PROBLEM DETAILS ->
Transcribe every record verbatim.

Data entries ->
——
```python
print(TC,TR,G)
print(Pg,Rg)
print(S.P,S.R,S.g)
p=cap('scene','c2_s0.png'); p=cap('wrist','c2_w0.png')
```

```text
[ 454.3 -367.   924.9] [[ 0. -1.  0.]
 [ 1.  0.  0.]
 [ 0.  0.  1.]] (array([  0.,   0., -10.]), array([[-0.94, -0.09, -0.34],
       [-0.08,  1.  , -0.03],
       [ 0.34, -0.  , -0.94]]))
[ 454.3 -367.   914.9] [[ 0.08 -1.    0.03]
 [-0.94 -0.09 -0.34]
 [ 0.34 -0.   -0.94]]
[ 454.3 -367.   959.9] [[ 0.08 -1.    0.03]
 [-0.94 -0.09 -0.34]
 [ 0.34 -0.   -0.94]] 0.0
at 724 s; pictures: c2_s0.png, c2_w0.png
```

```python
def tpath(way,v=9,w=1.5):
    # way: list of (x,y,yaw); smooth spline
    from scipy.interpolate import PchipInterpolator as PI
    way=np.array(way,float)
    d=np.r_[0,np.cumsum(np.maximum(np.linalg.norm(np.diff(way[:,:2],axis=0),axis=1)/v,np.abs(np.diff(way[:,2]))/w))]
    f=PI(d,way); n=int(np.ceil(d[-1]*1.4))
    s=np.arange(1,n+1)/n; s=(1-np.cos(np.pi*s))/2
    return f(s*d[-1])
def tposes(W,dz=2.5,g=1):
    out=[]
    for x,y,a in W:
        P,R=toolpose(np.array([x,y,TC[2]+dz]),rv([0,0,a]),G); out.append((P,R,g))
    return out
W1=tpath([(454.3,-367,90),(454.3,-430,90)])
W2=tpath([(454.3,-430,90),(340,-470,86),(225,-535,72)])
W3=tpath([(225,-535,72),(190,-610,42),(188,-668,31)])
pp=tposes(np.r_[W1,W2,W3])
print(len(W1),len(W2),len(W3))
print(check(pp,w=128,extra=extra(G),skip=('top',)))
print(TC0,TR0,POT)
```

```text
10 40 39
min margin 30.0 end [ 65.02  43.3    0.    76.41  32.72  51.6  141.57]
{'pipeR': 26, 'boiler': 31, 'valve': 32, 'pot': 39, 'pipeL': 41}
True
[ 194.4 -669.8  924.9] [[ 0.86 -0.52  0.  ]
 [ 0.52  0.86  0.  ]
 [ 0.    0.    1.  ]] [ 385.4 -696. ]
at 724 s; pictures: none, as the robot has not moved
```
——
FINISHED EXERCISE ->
```python
print(TC,TR,G)
print(Pg,Rg)
print(S.P,S.R,S.g)
p=cap('scene','c2_s0.png'); p=cap('wrist','c2_w0.png')
```

```text
[ 454.3 -367.   924.9] [[ 0. -1.  0.]
 [ 1.  0.  0.]
 [ 0.  0.  1.]] (array([  0.,   0., -10.]), array([[-0.94, -0.09, -0.34],
       [-0.08,  1.  , -0.03],
       [ 0.34, -0.  , -0.94]]))
[ 454.3 -367.   914.9] [[ 0.08 -1.    0.03]
 [-0.94 -0.09 -0.34]
 [ 0.34 -0.   -0.94]]
[ 454.3 -367.   959.9] [[ 0.08 -1.    0.03]
 [-0.94 -0.09 -0.34]
 [ 0.34 -0.   -0.94]] 0.0
at 724 s; pictures: c2_s0.png, c2_w0.png
```

```python
def tpath(way,v=9,w=1.5):
    # way: list of (x,y,yaw); smooth spline
    from scipy.interpolate import PchipInterpolator as PI
    way=np.array(way,float)
    d=np.r_[0,np.cumsum(np.maximum(np.linalg.norm(np.diff(way[:,:2],axis=0),axis=1)/v,np.abs(np.diff(way[:,2]))/w))]
    f=PI(d,way); n=int(np.ceil(d[-1]*1.4))
    s=np.arange(1,n+1)/n; s=(1-np.cos(np.pi*s))/2
    return f(s*d[-1])
def tposes(W,dz=2.5,g=1):
    out=[]
    for x,y,a in W:
        P,R=toolpose(np.array([x,y,TC[2]+dz]),rv([0,0,a]),G); out.append((P,R,g))
    return out
W1=tpath([(454.3,-367,90),(454.3,-430,90)])
W2=tpath([(454.3,-430,90),(340,-470,86),(225,-535,72)])
W3=tpath([(225,-535,72),(190,-610,42),(188,-668,31)])
pp=tposes(np.r_[W1,W2,W3])
print(len(W1),len(W2),len(W3))
print(check(pp,w=128,extra=extra(G),skip=('top',)))
print(TC0,TR0,POT)
```

```text
10 40 39
min margin 30.0 end [ 65.02  43.3    0.    76.41  32.72  51.6  141.57]
{'pipeR': 26, 'boiler': 31, 'valve': 32, 'pot': 39, 'pipeL': 41}
True
[ 194.4 -669.8  924.9] [[ 0.86 -0.52  0.  ]
 [ 0.52  0.86  0.  ]
 [ 0.    0.    1.  ]] [ 385.4 -696. ]
at 724 s; pictures: none, as the robot has not moved
```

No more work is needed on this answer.